For half a year now, MeetingTV has been labeled malware and command-and-control infrastructure by most service providers worldwide. Naturally, revenue has shrunk to the bare minimum.
But in a legal complaint, the firm says that’s because late last year, Koi Security, a subsidiary of Palo Alto Networks, allegedly used AI to generate an inaccurate report and say that MeetingTV is a Chinese corporate espionage operation.
According to the complaint, Koi Security didn’t bother to verify AI-generated findings and published them as facts. Contradictory evidence was allegedly ignored in the December 30th report, published 4 months before Palo Alto Networks acquired Koi Security.
“Koi Security’s reckless publication”
In the report, researchers said they have uncovered malicious browser extension campaigns that have impacted millions of browser users worldwide. The same Chinese threat actor DarkSpectre was thought to be behind the campaigns.
The campaign, codenamed The Zoom Stealer, used 18 extensions across Chrome, Edge, and Firefox to facilitate corporate intelligence by collecting data from online meetings, including meeting URLs with embedded passwords, meeting IDs, topics, descriptions, scheduled times, and registration status.

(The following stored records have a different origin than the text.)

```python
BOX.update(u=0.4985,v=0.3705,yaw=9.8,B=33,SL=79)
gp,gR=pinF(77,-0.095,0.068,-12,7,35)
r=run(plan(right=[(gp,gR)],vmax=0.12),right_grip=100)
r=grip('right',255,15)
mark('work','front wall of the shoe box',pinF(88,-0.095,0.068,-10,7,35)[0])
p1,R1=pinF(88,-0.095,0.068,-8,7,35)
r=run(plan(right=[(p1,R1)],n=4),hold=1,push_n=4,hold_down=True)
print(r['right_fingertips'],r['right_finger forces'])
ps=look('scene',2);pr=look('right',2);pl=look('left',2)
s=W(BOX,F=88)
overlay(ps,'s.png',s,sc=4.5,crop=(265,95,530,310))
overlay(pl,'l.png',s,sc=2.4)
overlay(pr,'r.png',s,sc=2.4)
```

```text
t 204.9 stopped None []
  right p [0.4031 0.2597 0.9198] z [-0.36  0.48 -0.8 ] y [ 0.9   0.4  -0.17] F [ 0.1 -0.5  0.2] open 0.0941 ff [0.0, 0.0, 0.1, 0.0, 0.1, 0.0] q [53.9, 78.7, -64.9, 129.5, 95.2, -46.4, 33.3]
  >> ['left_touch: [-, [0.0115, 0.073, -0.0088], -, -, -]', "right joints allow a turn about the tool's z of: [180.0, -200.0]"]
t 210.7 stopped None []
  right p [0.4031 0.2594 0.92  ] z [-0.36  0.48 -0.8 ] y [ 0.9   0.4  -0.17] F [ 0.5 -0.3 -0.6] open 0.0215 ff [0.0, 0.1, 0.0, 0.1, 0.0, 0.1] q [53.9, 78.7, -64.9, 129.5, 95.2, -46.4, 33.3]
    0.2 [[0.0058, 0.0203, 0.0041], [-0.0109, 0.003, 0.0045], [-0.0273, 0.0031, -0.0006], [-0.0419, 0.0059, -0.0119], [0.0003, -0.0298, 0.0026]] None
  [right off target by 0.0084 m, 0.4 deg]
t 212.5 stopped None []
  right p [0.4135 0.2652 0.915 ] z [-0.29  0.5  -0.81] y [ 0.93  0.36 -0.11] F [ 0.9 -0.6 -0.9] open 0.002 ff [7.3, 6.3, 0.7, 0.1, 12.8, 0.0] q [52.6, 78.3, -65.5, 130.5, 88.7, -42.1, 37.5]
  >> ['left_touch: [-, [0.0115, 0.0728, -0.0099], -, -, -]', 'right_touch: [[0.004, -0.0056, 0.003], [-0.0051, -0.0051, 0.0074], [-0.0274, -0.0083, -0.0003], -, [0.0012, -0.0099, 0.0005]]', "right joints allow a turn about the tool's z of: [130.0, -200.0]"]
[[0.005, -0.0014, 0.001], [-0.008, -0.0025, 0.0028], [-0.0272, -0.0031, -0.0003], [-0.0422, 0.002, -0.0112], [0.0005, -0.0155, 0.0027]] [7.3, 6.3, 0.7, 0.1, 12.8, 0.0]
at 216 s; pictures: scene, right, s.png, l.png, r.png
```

Although Koi didn’t expressly state that MeetingTV itself was a threat actor, it identified MeetingTV’s infrastructure as the operational backbone of the alleged malware campaign.
In the complaint, MeetingTV says: “This action arises from Koi’s reckless publication of an AI-driven cybersecurity report that falsely accused Plaintiff MeetingTV Inc. of criminal conduct, including operating core infrastructure for a well-funded Chinese criminal organization running a large-scale malware and corporate espionage campaign.”
The false attributions were the direct product of Koi’s unsupervised reliance on their proprietary “Wings,” MeetingTV further claims in the complaint – by the way, also drafted with the help of AI.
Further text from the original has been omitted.